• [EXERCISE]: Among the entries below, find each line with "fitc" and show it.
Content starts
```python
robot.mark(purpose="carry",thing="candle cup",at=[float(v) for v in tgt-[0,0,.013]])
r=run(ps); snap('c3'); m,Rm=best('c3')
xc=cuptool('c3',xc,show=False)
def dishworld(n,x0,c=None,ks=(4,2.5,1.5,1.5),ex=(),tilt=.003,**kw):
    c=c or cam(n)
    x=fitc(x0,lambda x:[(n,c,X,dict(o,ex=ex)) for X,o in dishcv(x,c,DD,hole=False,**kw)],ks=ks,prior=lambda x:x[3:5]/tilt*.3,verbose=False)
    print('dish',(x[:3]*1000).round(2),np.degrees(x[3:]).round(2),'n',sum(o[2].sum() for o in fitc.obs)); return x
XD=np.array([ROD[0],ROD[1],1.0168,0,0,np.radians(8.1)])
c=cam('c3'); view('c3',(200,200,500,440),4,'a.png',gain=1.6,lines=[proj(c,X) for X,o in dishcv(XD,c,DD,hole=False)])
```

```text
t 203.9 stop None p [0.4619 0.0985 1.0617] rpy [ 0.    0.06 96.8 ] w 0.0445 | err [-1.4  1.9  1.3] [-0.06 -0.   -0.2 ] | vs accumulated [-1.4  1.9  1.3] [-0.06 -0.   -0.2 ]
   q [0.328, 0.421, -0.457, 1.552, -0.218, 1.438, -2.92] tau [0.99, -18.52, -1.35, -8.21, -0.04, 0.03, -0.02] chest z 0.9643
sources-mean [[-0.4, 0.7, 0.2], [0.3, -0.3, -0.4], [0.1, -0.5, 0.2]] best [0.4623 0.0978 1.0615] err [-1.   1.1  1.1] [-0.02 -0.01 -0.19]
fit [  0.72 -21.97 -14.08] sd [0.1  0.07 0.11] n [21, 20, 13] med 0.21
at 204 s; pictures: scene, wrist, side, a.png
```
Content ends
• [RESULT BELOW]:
    x=fitc(x0,lambda x:[(n,c,X,dict(o,ex=ex)) for X,o in dishcv(x,c,DD,hole=False,**kw)],ks=ks,prior=lambda x:x[3:5]/tilt*.3,verbose=False)
    print('dish',(x[:3]*1000).round(2),np.degrees(x[3:]).round(2),'n',sum(o[2].sum() for o in fitc.obs)); return x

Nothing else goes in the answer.